EU leaders have failed to reach a consensus on the automatic extension of Russian sanctions which are due to expire in July.
European Council President Donald Tusk announced that the decision will be linked to the full implementation of Minsk agreement.
“The duration of economic sanctions will be clearly linked to the full implementation of the Minsk agreement,” Tusk told a news conference following the first working session of the summit in Brussels.
“We have to maintain our sanctions until the Minsk agreement is fully implemented,” he reiterated, hinting that sanctions might be extended until the end of 2015 – a deadline for some of the Ukraine ceasefire agreement provisions.
Luxembourg's Prime Minister Xavier Bettel confirmed that any decision on further anti-Russia sanctions depends on the situation in Ukraine, and whether it develops positively or negatively.
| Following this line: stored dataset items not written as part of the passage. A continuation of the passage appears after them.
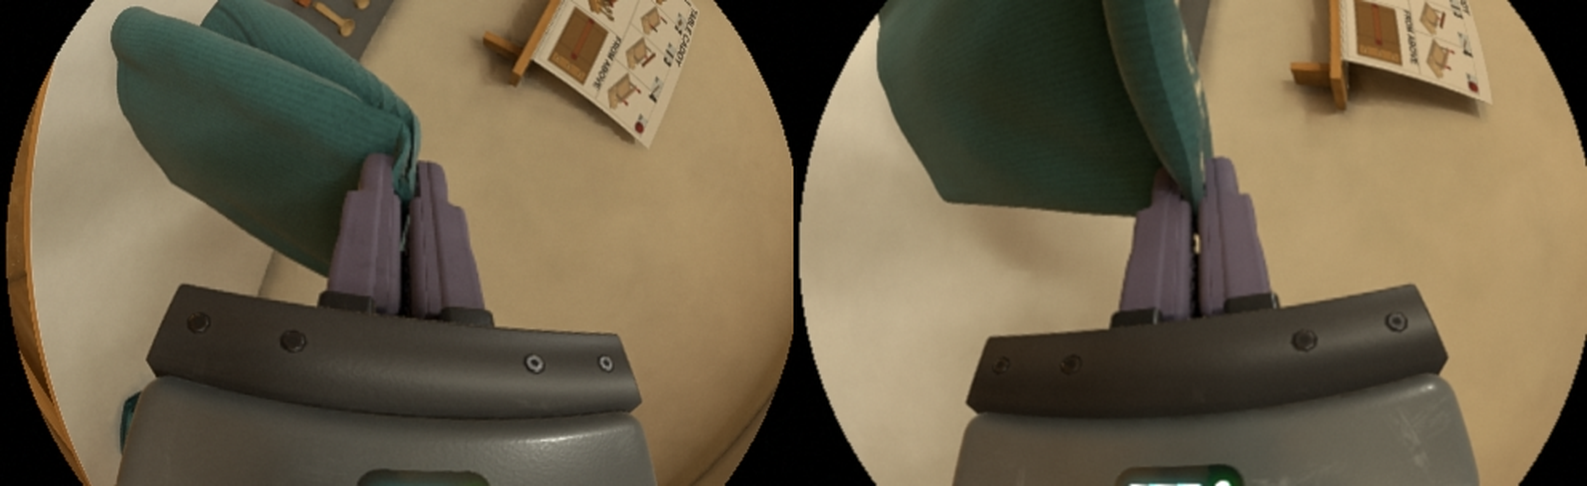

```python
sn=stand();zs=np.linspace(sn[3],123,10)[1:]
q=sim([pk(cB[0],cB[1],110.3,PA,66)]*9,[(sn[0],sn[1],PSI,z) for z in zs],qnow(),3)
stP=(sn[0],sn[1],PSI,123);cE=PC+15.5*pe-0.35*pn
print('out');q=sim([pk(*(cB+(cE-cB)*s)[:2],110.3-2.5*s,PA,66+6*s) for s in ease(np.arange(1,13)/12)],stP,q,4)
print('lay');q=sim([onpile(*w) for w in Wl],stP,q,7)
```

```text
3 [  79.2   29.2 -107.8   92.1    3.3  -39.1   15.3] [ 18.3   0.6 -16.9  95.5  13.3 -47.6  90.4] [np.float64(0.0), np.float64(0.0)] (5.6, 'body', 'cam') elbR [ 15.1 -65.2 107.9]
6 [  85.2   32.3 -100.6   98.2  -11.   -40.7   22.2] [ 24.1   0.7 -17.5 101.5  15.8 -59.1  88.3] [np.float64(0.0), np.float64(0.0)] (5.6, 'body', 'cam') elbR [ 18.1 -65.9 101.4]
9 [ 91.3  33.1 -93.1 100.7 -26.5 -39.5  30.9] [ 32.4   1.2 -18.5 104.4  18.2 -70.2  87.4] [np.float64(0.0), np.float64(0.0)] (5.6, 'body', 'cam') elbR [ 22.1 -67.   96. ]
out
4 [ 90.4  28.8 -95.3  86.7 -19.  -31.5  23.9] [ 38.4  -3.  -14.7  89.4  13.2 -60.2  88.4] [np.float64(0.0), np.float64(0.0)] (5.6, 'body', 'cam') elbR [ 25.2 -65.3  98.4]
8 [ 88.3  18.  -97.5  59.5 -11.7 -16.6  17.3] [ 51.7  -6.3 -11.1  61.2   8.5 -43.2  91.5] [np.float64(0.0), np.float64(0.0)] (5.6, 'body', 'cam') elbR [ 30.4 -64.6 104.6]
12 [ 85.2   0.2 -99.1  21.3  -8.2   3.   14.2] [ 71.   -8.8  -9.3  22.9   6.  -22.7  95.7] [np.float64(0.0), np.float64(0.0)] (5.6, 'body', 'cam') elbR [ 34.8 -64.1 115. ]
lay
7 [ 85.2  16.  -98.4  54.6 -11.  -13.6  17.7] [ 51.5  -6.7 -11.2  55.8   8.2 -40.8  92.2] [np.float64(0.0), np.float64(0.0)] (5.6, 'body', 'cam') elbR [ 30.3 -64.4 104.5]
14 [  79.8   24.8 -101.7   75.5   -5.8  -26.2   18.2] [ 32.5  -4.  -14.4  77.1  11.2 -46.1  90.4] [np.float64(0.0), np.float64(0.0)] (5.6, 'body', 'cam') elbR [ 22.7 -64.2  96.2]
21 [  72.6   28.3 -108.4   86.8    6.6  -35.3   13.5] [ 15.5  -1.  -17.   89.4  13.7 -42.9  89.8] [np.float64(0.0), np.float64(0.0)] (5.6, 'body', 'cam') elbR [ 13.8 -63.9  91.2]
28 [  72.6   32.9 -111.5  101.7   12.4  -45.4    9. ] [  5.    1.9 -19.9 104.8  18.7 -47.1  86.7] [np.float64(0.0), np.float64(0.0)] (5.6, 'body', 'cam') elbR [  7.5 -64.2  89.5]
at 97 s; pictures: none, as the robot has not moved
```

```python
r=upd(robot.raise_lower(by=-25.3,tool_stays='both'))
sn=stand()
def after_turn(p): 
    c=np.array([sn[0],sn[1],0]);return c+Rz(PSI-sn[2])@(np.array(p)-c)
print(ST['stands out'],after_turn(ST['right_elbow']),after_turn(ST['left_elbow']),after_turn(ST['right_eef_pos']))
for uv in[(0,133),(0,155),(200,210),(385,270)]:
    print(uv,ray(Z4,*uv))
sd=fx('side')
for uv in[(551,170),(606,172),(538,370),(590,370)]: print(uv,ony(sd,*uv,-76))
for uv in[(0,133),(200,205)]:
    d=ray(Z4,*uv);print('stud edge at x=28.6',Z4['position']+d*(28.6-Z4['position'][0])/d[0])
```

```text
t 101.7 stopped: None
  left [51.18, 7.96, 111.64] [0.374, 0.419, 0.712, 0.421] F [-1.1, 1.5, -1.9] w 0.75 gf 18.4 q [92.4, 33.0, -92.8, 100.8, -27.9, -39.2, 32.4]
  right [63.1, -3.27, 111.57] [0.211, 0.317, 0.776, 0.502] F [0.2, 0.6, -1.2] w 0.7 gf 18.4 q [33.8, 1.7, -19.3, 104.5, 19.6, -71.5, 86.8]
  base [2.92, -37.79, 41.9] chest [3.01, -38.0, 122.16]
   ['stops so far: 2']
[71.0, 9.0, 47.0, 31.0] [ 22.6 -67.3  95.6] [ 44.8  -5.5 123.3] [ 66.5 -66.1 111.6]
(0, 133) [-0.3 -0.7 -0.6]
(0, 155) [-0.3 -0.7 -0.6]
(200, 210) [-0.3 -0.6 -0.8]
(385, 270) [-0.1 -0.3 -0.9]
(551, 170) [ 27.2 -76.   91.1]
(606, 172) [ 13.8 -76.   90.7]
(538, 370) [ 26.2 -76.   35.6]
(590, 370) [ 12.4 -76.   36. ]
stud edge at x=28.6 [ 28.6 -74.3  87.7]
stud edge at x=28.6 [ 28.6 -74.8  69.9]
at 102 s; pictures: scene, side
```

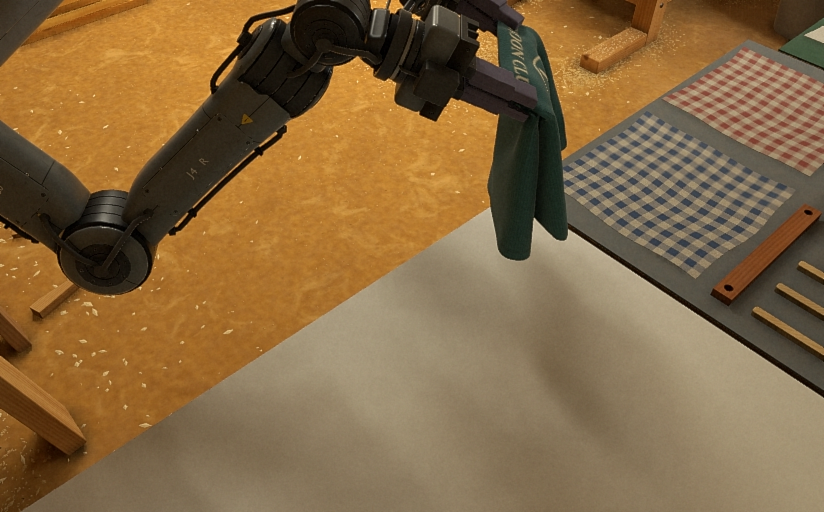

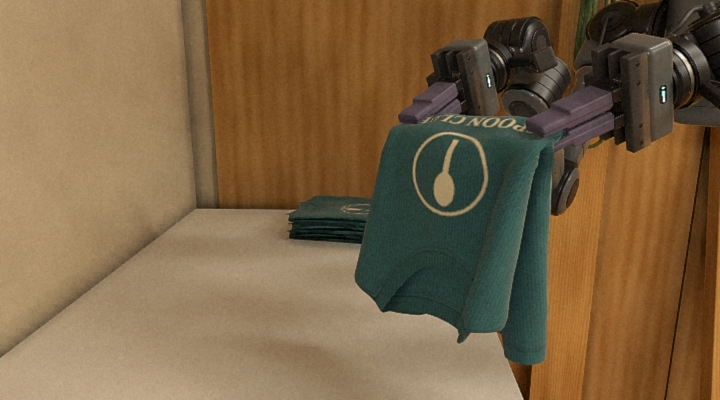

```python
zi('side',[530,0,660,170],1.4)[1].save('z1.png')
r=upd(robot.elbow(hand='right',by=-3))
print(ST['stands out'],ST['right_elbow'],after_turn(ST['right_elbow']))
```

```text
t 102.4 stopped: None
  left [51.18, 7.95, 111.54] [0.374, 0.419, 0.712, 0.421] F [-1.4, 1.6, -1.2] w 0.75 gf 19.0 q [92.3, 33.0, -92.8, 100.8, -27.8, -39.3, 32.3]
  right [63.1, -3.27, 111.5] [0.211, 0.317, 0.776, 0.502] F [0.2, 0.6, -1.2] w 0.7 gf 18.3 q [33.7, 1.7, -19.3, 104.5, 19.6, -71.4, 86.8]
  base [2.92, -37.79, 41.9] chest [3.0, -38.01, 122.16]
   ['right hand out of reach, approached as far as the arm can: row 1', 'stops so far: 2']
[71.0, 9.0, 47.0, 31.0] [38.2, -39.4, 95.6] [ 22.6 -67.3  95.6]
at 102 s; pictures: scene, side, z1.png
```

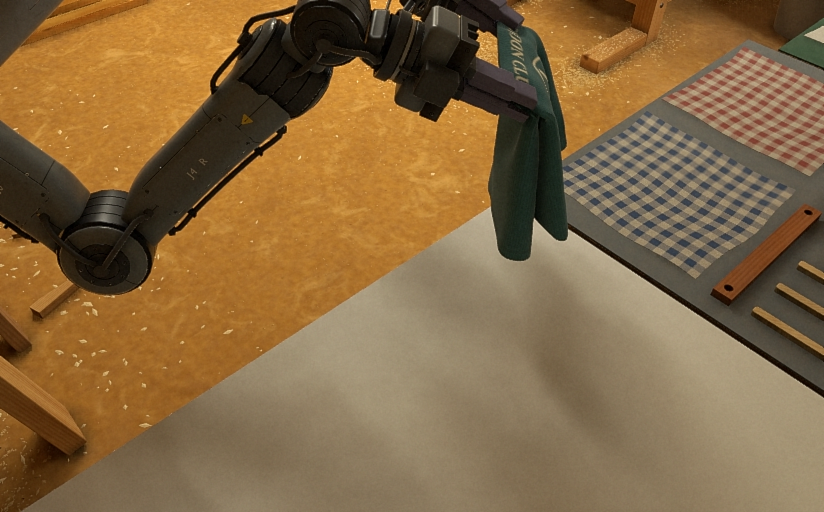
The Minsk agreement envisaged (among more urgent points on the de-escalation of violence) political reform in Ukraine to ensure decentralization and a special status for its rebel provinces. It requires Ukraine to adopt legislation which would provide permanent privileges to the Lugansk and Donetsk Regions, currently self-declared republics, by the end of 2015.
Last year, the European Union followed the line of the United States, imposing sanctions on Russia in several separate rounds, but it later found them to be causing increasing difficulties for its own constituent economies, which rely heavily on Russian energy supplies.